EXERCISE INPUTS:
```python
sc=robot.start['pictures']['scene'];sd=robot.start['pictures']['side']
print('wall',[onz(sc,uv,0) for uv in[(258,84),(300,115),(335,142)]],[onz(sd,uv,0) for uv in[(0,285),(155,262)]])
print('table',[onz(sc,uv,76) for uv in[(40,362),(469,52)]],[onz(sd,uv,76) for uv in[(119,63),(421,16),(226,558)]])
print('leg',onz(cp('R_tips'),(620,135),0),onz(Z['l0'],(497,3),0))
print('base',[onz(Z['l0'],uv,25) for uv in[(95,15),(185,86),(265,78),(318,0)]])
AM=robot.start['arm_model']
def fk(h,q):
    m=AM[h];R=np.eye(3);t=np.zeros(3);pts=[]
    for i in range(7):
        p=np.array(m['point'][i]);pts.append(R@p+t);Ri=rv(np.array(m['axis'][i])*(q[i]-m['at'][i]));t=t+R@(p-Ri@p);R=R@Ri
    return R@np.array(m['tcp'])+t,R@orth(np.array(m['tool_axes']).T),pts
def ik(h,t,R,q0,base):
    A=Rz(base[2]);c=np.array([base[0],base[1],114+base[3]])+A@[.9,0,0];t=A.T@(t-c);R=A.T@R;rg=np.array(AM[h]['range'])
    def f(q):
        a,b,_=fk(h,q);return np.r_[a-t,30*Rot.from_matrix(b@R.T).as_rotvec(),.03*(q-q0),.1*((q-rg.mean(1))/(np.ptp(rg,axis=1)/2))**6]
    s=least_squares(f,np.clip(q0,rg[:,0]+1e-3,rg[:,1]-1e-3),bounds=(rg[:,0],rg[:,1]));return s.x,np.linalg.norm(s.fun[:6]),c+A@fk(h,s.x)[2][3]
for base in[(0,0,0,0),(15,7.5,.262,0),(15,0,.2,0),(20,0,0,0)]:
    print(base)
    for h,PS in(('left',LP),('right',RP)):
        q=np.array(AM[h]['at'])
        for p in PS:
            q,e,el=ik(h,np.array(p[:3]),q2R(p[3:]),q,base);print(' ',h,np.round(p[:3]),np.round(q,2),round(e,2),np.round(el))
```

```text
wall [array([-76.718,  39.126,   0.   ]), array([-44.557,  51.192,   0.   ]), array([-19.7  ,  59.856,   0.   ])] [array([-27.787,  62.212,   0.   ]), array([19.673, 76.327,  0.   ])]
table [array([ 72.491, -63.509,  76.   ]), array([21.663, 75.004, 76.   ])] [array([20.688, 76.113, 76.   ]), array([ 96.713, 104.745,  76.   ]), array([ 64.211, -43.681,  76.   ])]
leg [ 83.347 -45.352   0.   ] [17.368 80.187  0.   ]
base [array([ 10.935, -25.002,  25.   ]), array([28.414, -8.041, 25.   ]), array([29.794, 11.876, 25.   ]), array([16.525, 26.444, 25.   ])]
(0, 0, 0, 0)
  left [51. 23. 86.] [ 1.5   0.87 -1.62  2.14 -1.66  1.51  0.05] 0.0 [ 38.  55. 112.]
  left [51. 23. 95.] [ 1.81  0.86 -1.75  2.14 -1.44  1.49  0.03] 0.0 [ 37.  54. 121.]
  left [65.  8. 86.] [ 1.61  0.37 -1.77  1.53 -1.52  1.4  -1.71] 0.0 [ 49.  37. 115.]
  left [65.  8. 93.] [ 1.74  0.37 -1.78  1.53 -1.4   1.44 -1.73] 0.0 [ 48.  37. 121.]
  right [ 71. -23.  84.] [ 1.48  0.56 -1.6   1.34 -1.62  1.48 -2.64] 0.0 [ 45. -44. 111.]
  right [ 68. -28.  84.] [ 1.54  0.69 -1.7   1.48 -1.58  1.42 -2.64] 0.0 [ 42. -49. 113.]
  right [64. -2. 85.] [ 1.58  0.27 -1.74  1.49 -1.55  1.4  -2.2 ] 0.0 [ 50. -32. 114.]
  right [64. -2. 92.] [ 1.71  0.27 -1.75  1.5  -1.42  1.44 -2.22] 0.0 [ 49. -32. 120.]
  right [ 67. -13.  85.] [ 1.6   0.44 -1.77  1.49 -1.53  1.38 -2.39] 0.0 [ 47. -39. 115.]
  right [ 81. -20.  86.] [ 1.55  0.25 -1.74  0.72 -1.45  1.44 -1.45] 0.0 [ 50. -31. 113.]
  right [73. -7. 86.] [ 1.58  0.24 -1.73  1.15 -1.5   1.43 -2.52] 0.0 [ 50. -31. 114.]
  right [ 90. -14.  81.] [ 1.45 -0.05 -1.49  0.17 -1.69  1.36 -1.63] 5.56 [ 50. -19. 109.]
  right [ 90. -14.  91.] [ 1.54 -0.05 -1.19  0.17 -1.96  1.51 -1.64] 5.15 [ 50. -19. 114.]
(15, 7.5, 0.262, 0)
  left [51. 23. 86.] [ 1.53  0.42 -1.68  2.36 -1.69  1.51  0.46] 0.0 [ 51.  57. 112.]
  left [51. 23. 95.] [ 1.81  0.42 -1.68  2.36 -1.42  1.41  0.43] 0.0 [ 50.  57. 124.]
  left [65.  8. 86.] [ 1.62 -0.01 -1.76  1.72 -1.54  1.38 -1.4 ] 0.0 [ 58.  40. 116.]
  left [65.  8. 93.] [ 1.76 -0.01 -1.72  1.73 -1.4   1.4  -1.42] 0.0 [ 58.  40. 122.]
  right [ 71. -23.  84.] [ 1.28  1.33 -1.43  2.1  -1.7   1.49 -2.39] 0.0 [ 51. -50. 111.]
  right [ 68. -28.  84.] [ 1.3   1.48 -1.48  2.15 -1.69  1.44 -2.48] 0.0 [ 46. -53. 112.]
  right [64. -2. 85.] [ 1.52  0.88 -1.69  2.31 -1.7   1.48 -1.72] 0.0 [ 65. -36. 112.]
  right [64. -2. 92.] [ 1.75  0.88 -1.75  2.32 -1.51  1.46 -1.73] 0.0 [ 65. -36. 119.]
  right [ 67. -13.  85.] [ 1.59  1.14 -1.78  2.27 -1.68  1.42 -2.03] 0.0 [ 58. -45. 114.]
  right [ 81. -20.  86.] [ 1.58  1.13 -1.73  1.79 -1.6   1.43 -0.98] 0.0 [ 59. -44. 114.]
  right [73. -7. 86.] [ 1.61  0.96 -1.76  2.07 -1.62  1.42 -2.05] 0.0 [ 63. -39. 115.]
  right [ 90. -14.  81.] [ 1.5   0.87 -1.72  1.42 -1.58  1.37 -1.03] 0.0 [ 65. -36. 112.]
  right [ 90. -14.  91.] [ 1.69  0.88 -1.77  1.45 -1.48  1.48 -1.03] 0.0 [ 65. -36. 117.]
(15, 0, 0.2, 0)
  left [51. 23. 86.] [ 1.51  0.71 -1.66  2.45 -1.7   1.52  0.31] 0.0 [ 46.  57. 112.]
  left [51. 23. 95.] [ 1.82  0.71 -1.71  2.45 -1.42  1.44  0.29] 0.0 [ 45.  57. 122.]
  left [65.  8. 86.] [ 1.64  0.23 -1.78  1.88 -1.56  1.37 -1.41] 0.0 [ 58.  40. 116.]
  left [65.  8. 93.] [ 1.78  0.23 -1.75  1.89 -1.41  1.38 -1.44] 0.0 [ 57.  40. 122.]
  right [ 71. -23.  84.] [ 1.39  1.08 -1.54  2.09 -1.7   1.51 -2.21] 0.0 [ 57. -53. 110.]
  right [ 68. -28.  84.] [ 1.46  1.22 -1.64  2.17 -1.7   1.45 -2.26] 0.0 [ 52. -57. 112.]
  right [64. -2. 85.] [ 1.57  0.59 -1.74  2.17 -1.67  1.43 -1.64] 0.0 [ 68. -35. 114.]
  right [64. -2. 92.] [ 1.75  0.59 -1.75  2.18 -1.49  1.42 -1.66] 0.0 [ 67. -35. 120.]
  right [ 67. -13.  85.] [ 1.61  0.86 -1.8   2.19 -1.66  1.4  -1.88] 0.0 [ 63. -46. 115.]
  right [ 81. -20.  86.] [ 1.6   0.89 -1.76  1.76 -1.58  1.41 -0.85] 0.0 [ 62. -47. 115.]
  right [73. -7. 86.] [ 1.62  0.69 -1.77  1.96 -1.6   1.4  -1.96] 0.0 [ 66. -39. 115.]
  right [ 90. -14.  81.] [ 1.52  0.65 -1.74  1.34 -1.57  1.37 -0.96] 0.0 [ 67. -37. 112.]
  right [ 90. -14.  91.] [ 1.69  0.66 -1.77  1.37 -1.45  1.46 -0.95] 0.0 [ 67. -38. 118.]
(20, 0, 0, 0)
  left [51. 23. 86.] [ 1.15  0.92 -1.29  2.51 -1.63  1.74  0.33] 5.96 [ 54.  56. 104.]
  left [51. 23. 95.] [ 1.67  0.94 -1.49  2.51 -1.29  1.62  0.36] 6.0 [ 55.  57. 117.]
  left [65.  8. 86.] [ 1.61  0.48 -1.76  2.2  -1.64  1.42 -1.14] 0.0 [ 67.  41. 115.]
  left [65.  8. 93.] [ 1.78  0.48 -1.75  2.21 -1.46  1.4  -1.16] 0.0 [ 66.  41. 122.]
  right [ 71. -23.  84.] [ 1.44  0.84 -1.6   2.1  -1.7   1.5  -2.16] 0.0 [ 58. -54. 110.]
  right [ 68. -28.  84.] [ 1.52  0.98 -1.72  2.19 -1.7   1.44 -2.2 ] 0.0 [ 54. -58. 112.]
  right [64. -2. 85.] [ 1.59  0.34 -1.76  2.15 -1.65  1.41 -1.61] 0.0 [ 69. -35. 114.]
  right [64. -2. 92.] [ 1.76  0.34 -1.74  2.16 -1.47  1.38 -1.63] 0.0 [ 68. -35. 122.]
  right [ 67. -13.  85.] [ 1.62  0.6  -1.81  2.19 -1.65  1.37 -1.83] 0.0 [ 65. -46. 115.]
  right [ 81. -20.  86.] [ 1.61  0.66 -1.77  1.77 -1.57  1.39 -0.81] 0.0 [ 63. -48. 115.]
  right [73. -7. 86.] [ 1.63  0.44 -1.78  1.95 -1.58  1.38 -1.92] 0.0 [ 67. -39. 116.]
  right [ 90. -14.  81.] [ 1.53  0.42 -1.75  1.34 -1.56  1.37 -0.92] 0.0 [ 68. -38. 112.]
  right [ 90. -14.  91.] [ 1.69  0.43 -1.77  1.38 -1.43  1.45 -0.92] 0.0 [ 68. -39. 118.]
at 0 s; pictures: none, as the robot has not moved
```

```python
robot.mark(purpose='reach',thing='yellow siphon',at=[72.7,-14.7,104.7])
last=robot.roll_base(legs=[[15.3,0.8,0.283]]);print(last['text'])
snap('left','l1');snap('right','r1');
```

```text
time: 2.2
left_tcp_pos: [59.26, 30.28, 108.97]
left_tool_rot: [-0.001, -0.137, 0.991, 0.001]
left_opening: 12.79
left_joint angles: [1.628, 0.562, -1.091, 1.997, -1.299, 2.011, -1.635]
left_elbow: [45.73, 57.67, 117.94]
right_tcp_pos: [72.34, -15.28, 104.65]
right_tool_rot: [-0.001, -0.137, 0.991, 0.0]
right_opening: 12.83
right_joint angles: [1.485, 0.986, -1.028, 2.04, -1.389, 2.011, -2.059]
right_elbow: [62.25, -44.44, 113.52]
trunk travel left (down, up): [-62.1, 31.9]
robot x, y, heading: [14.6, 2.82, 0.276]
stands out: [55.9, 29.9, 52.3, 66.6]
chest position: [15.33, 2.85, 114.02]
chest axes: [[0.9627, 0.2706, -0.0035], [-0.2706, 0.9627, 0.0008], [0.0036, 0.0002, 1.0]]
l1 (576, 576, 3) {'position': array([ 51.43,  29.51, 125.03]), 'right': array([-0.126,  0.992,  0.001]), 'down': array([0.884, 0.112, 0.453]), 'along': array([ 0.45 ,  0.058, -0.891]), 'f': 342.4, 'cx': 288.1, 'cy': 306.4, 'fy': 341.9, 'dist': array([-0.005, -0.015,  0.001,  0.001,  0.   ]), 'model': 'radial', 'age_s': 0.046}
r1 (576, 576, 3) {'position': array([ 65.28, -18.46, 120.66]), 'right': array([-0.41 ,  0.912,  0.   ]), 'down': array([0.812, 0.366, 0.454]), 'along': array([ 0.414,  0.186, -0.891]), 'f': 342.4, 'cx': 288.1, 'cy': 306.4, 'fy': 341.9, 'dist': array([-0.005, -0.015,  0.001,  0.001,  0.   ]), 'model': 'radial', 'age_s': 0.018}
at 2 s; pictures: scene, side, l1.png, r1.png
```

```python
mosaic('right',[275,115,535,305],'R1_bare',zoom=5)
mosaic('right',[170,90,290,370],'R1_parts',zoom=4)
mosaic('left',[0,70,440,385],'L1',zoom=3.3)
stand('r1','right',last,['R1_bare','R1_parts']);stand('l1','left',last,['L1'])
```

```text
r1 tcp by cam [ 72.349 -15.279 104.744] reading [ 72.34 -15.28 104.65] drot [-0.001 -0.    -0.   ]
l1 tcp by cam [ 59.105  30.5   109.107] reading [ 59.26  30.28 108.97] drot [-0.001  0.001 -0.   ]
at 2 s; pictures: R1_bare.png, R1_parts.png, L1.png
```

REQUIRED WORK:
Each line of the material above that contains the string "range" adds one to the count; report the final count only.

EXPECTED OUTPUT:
2